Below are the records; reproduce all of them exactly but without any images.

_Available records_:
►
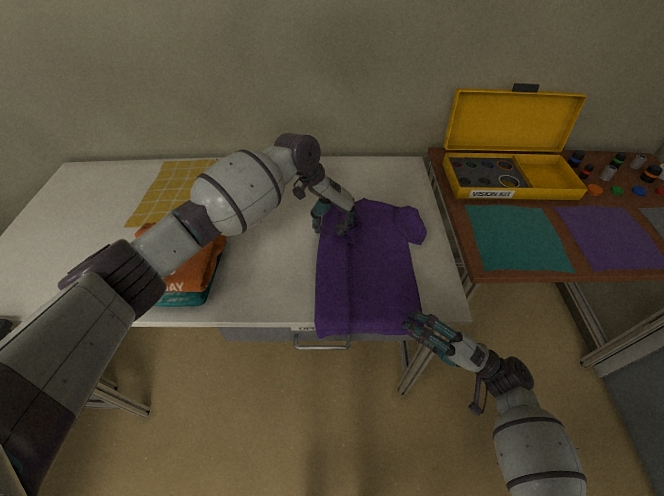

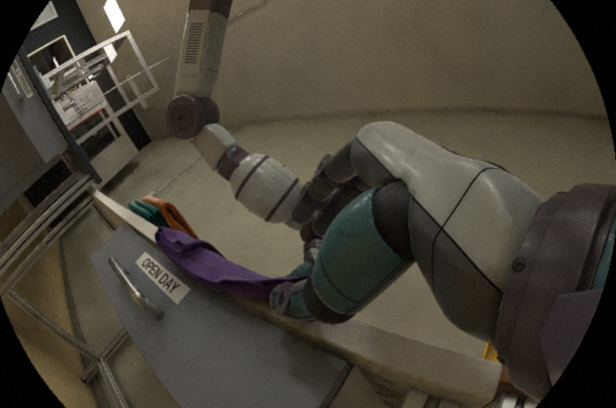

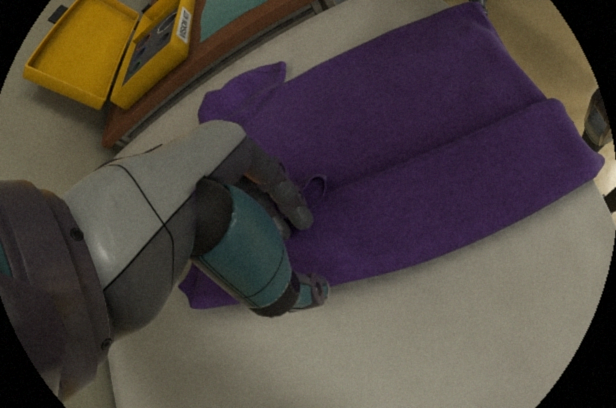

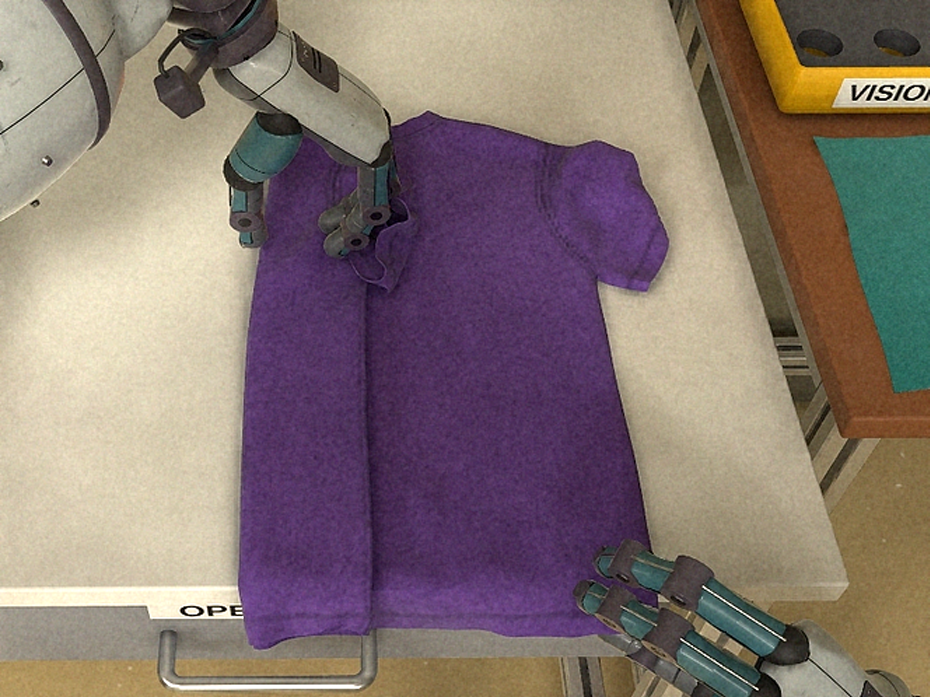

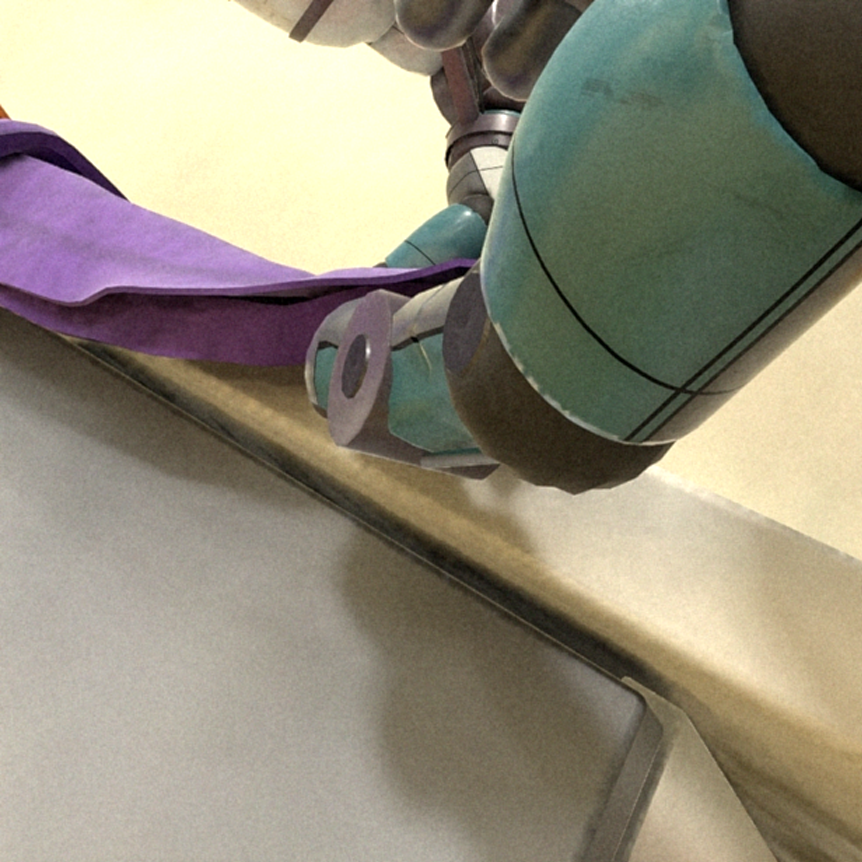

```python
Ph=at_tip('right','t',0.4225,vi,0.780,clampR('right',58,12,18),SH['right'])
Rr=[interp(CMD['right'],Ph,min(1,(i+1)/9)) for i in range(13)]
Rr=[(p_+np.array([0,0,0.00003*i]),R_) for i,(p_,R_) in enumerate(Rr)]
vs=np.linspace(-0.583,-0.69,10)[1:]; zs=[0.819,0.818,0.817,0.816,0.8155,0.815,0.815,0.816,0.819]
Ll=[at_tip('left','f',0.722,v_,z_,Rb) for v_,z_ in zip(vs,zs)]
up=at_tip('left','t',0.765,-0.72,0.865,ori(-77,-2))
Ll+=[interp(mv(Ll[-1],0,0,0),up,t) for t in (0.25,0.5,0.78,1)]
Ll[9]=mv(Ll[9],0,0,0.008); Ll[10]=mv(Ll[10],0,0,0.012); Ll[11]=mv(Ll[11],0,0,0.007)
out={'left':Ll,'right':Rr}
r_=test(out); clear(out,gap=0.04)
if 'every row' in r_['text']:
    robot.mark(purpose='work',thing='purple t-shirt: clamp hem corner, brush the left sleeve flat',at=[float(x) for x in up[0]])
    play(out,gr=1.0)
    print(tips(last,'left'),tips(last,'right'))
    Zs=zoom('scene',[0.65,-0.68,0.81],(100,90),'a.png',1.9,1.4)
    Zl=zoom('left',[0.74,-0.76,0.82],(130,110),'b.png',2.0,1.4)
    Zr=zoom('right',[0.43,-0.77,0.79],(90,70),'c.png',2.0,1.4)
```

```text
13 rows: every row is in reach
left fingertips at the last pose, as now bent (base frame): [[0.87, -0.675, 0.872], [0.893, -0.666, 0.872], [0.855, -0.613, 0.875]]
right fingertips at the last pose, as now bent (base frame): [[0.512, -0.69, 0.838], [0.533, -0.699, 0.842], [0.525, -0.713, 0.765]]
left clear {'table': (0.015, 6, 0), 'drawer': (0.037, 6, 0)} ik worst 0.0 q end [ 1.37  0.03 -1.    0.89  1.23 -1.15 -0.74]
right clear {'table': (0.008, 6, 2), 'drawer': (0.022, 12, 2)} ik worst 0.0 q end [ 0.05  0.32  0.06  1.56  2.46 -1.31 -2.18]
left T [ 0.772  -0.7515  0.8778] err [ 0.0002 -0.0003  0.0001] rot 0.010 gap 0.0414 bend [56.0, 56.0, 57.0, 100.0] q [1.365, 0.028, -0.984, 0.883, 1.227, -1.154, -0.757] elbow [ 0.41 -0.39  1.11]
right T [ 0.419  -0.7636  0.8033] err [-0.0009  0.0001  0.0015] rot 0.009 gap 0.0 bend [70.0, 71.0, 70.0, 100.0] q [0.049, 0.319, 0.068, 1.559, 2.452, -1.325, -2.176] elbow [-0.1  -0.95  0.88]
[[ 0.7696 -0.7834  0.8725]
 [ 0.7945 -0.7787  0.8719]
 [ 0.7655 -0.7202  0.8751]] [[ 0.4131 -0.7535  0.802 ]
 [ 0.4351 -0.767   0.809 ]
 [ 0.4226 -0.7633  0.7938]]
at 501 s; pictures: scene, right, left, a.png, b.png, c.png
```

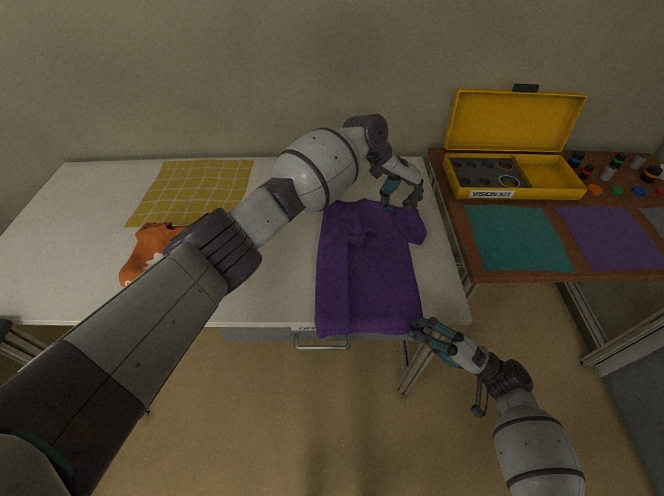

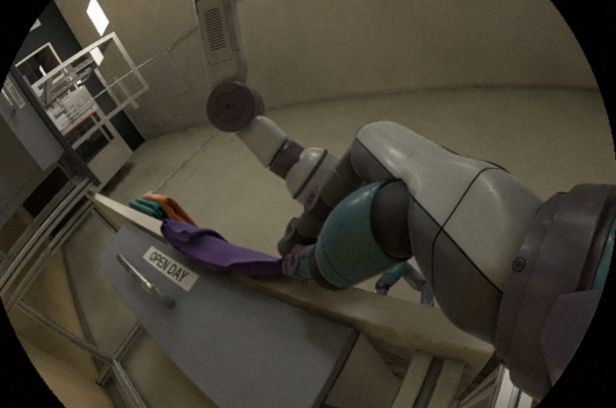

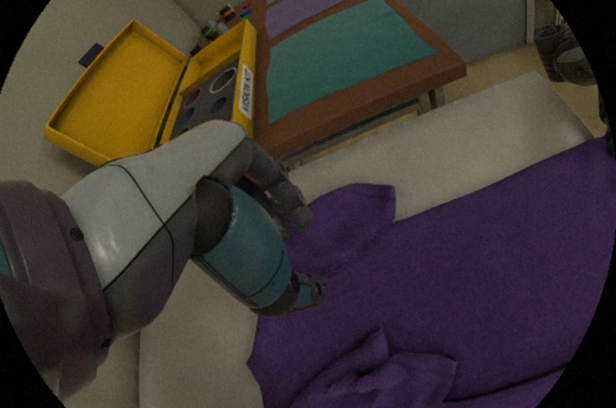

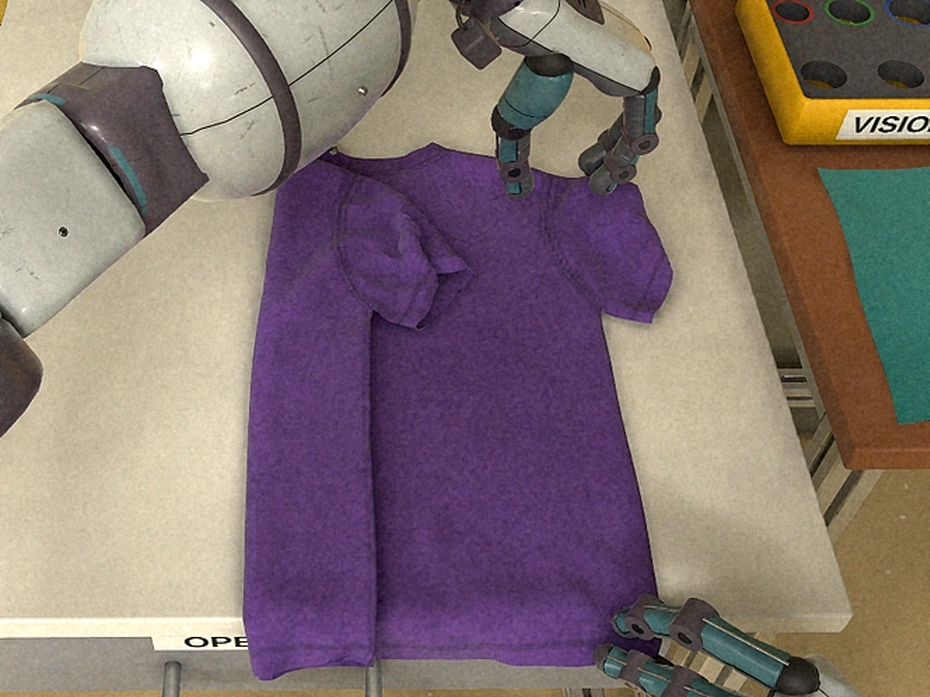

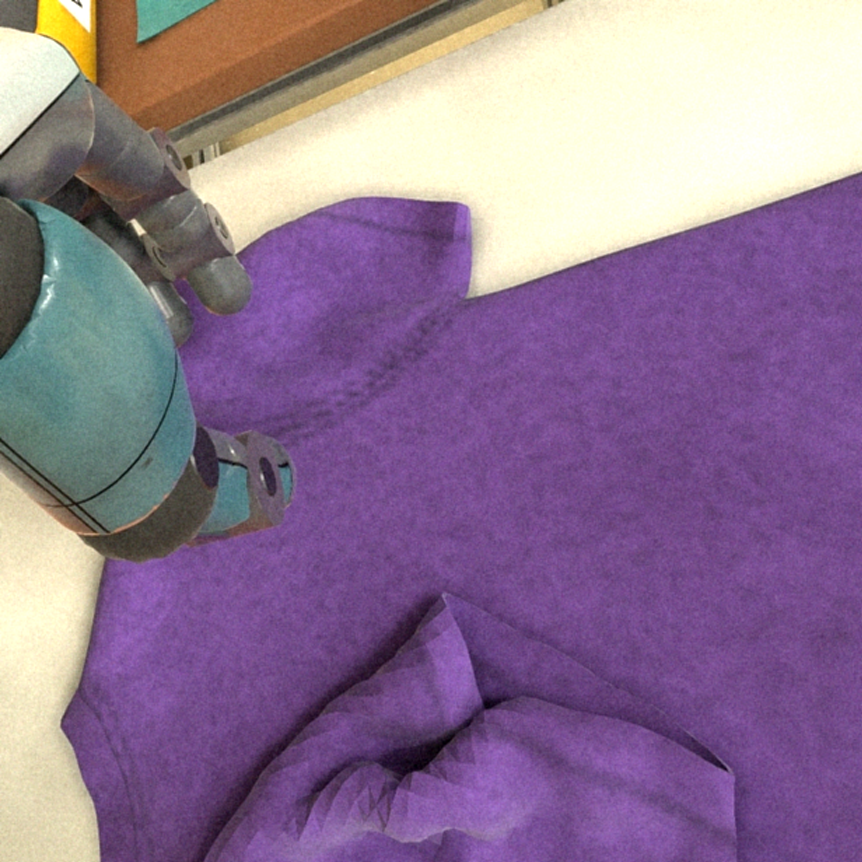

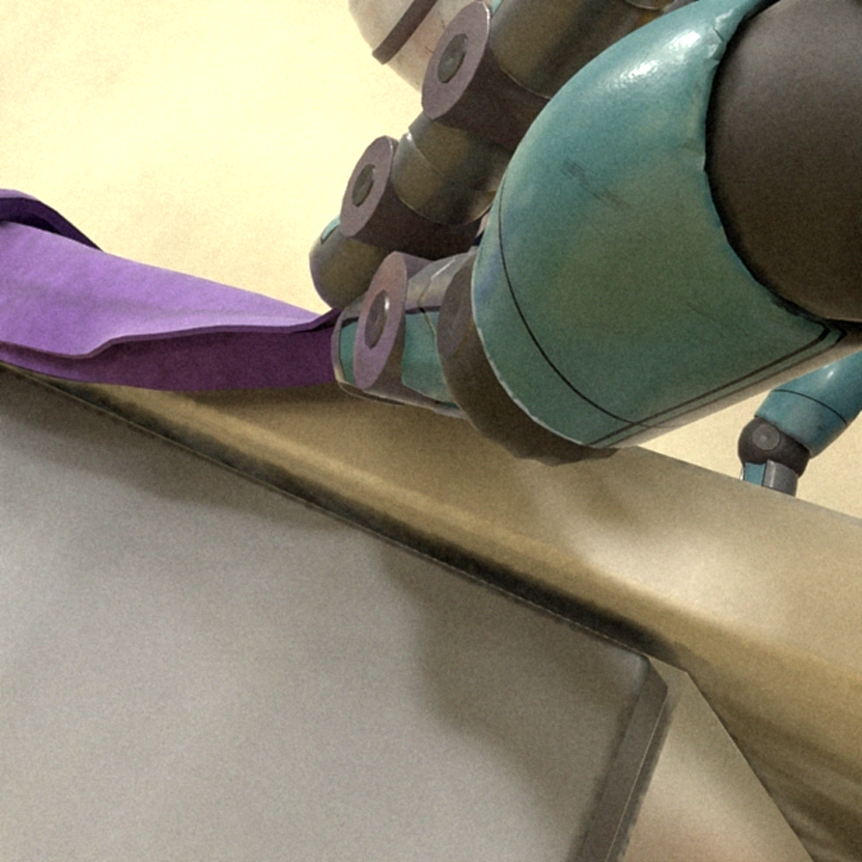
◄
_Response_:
```python
Ph=at_tip('right','t',0.4225,vi,0.780,clampR('right',58,12,18),SH['right'])
Rr=[interp(CMD['right'],Ph,min(1,(i+1)/9)) for i in range(13)]
Rr=[(p_+np.array([0,0,0.00003*i]),R_) for i,(p_,R_) in enumerate(Rr)]
vs=np.linspace(-0.583,-0.69,10)[1:]; zs=[0.819,0.818,0.817,0.816,0.8155,0.815,0.815,0.816,0.819]
Ll=[at_tip('left','f',0.722,v_,z_,Rb) for v_,z_ in zip(vs,zs)]
up=at_tip('left','t',0.765,-0.72,0.865,ori(-77,-2))
Ll+=[interp(mv(Ll[-1],0,0,0),up,t) for t in (0.25,0.5,0.78,1)]
Ll[9]=mv(Ll[9],0,0,0.008); Ll[10]=mv(Ll[10],0,0,0.012); Ll[11]=mv(Ll[11],0,0,0.007)
out={'left':Ll,'right':Rr}
r_=test(out); clear(out,gap=0.04)
if 'every row' in r_['text']:
    robot.mark(purpose='work',thing='purple t-shirt: clamp hem corner, brush the left sleeve flat',at=[float(x) for x in up[0]])
    play(out,gr=1.0)
    print(tips(last,'left'),tips(last,'right'))
    Zs=zoom('scene',[0.65,-0.68,0.81],(100,90),'a.png',1.9,1.4)
    Zl=zoom('left',[0.74,-0.76,0.82],(130,110),'b.png',2.0,1.4)
    Zr=zoom('right',[0.43,-0.77,0.79],(90,70),'c.png',2.0,1.4)
```

```text
13 rows: every row is in reach
left fingertips at the last pose, as now bent (base frame): [[0.87, -0.675, 0.872], [0.893, -0.666, 0.872], [0.855, -0.613, 0.875]]
right fingertips at the last pose, as now bent (base frame): [[0.512, -0.69, 0.838], [0.533, -0.699, 0.842], [0.525, -0.713, 0.765]]
left clear {'table': (0.015, 6, 0), 'drawer': (0.037, 6, 0)} ik worst 0.0 q end [ 1.37  0.03 -1.    0.89  1.23 -1.15 -0.74]
right clear {'table': (0.008, 6, 2), 'drawer': (0.022, 12, 2)} ik worst 0.0 q end [ 0.05  0.32  0.06  1.56  2.46 -1.31 -2.18]
left T [ 0.772  -0.7515  0.8778] err [ 0.0002 -0.0003  0.0001] rot 0.010 gap 0.0414 bend [56.0, 56.0, 57.0, 100.0] q [1.365, 0.028, -0.984, 0.883, 1.227, -1.154, -0.757] elbow [ 0.41 -0.39  1.11]
right T [ 0.419  -0.7636  0.8033] err [-0.0009  0.0001  0.0015] rot 0.009 gap 0.0 bend [70.0, 71.0, 70.0, 100.0] q [0.049, 0.319, 0.068, 1.559, 2.452, -1.325, -2.176] elbow [-0.1  -0.95  0.88]
[[ 0.7696 -0.7834  0.8725]
 [ 0.7945 -0.7787  0.8719]
 [ 0.7655 -0.7202  0.8751]] [[ 0.4131 -0.7535  0.802 ]
 [ 0.4351 -0.767   0.809 ]
 [ 0.4226 -0.7633  0.7938]]
at 501 s; pictures: scene, right, left, a.png, b.png, c.png
```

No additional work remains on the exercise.